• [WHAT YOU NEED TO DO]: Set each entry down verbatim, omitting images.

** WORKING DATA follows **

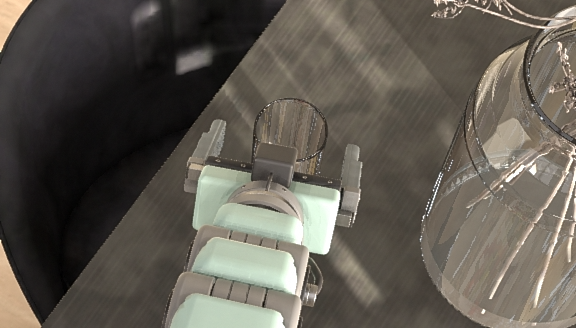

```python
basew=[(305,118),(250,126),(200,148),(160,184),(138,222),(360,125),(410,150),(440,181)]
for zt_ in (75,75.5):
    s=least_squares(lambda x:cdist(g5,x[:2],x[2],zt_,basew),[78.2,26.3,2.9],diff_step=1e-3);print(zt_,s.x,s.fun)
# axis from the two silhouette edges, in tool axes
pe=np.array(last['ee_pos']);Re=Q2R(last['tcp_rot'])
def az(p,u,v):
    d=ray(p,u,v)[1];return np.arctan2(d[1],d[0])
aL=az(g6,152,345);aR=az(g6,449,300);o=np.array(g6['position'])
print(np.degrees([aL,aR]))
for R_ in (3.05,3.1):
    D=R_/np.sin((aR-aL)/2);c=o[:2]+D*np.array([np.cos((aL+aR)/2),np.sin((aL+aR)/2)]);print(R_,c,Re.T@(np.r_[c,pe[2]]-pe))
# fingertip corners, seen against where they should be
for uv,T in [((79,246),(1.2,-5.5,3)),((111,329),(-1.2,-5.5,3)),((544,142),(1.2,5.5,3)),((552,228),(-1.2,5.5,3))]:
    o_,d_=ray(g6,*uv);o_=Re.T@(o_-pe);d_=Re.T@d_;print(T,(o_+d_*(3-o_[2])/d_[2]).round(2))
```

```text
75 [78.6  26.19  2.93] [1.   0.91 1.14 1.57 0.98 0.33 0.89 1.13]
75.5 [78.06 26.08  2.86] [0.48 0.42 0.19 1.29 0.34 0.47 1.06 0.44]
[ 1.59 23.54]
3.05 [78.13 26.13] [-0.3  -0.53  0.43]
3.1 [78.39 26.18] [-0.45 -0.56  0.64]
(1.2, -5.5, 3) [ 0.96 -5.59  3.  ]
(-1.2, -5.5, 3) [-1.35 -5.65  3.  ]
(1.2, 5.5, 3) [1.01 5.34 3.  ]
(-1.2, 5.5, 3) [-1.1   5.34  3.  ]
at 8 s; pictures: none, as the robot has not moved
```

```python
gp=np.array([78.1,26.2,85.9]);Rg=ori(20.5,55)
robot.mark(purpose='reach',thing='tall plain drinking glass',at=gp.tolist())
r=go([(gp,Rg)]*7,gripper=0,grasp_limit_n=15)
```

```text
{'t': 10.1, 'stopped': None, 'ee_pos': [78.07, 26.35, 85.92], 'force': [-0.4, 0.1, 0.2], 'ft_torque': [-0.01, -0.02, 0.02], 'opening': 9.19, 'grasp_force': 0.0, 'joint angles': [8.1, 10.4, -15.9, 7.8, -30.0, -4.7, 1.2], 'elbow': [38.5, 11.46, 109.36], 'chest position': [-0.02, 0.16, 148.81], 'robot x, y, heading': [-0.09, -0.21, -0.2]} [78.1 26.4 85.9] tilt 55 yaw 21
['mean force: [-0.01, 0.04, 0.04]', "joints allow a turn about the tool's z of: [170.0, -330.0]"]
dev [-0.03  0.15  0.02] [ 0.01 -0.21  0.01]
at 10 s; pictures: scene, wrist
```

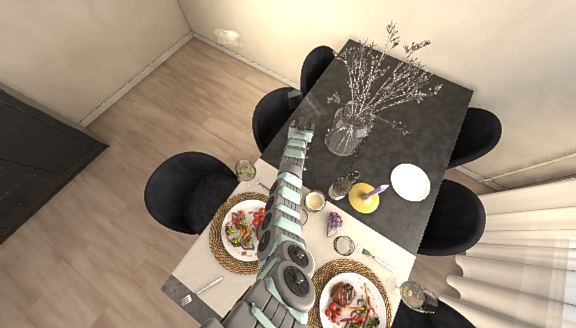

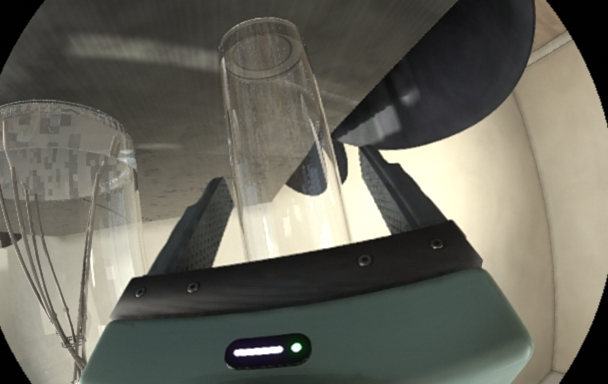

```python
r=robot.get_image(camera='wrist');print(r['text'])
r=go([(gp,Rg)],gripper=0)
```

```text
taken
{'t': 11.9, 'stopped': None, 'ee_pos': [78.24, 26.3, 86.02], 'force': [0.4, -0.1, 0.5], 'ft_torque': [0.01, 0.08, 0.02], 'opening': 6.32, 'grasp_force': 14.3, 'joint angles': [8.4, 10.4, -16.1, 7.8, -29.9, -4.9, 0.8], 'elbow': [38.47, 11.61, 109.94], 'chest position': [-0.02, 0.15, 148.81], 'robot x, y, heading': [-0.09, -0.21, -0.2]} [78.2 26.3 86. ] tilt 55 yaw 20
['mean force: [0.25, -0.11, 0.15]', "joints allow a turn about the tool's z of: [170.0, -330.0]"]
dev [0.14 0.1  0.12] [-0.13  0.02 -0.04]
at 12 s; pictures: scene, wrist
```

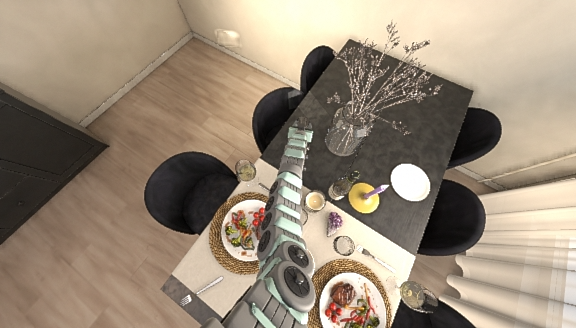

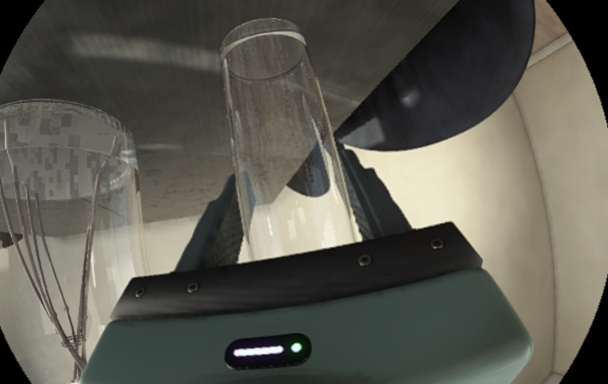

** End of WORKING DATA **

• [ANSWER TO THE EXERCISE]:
```python
basew=[(305,118),(250,126),(200,148),(160,184),(138,222),(360,125),(410,150),(440,181)]
for zt_ in (75,75.5):
    s=least_squares(lambda x:cdist(g5,x[:2],x[2],zt_,basew),[78.2,26.3,2.9],diff_step=1e-3);print(zt_,s.x,s.fun)
# axis from the two silhouette edges, in tool axes
pe=np.array(last['ee_pos']);Re=Q2R(last['tcp_rot'])
def az(p,u,v):
    d=ray(p,u,v)[1];return np.arctan2(d[1],d[0])
aL=az(g6,152,345);aR=az(g6,449,300);o=np.array(g6['position'])
print(np.degrees([aL,aR]))
for R_ in (3.05,3.1):
    D=R_/np.sin((aR-aL)/2);c=o[:2]+D*np.array([np.cos((aL+aR)/2),np.sin((aL+aR)/2)]);print(R_,c,Re.T@(np.r_[c,pe[2]]-pe))
# fingertip corners, seen against where they should be
for uv,T in [((79,246),(1.2,-5.5,3)),((111,329),(-1.2,-5.5,3)),((544,142),(1.2,5.5,3)),((552,228),(-1.2,5.5,3))]:
    o_,d_=ray(g6,*uv);o_=Re.T@(o_-pe);d_=Re.T@d_;print(T,(o_+d_*(3-o_[2])/d_[2]).round(2))
```

```text
75 [78.6  26.19  2.93] [1.   0.91 1.14 1.57 0.98 0.33 0.89 1.13]
75.5 [78.06 26.08  2.86] [0.48 0.42 0.19 1.29 0.34 0.47 1.06 0.44]
[ 1.59 23.54]
3.05 [78.13 26.13] [-0.3  -0.53  0.43]
3.1 [78.39 26.18] [-0.45 -0.56  0.64]
(1.2, -5.5, 3) [ 0.96 -5.59  3.  ]
(-1.2, -5.5, 3) [-1.35 -5.65  3.  ]
(1.2, 5.5, 3) [1.01 5.34 3.  ]
(-1.2, 5.5, 3) [-1.1   5.34  3.  ]
at 8 s; pictures: none, as the robot has not moved
```

```python
gp=np.array([78.1,26.2,85.9]);Rg=ori(20.5,55)
robot.mark(purpose='reach',thing='tall plain drinking glass',at=gp.tolist())
r=go([(gp,Rg)]*7,gripper=0,grasp_limit_n=15)
```

```text
{'t': 10.1, 'stopped': None, 'ee_pos': [78.07, 26.35, 85.92], 'force': [-0.4, 0.1, 0.2], 'ft_torque': [-0.01, -0.02, 0.02], 'opening': 9.19, 'grasp_force': 0.0, 'joint angles': [8.1, 10.4, -15.9, 7.8, -30.0, -4.7, 1.2], 'elbow': [38.5, 11.46, 109.36], 'chest position': [-0.02, 0.16, 148.81], 'robot x, y, heading': [-0.09, -0.21, -0.2]} [78.1 26.4 85.9] tilt 55 yaw 21
['mean force: [-0.01, 0.04, 0.04]', "joints allow a turn about the tool's z of: [170.0, -330.0]"]
dev [-0.03  0.15  0.02] [ 0.01 -0.21  0.01]
at 10 s; pictures: scene, wrist
```



```python
r=robot.get_image(camera='wrist');print(r['text'])
r=go([(gp,Rg)],gripper=0)
```

```text
taken
{'t': 11.9, 'stopped': None, 'ee_pos': [78.24, 26.3, 86.02], 'force': [0.4, -0.1, 0.5], 'ft_torque': [0.01, 0.08, 0.02], 'opening': 6.32, 'grasp_force': 14.3, 'joint angles': [8.4, 10.4, -16.1, 7.8, -29.9, -4.9, 0.8], 'elbow': [38.47, 11.61, 109.94], 'chest position': [-0.02, 0.15, 148.81], 'robot x, y, heading': [-0.09, -0.21, -0.2]} [78.2 26.3 86. ] tilt 55 yaw 20
['mean force: [0.25, -0.11, 0.15]', "joints allow a turn about the tool's z of: [170.0, -330.0]"]
dev [0.14 0.1  0.12] [-0.13  0.02 -0.04]
at 12 s; pictures: scene, wrist
```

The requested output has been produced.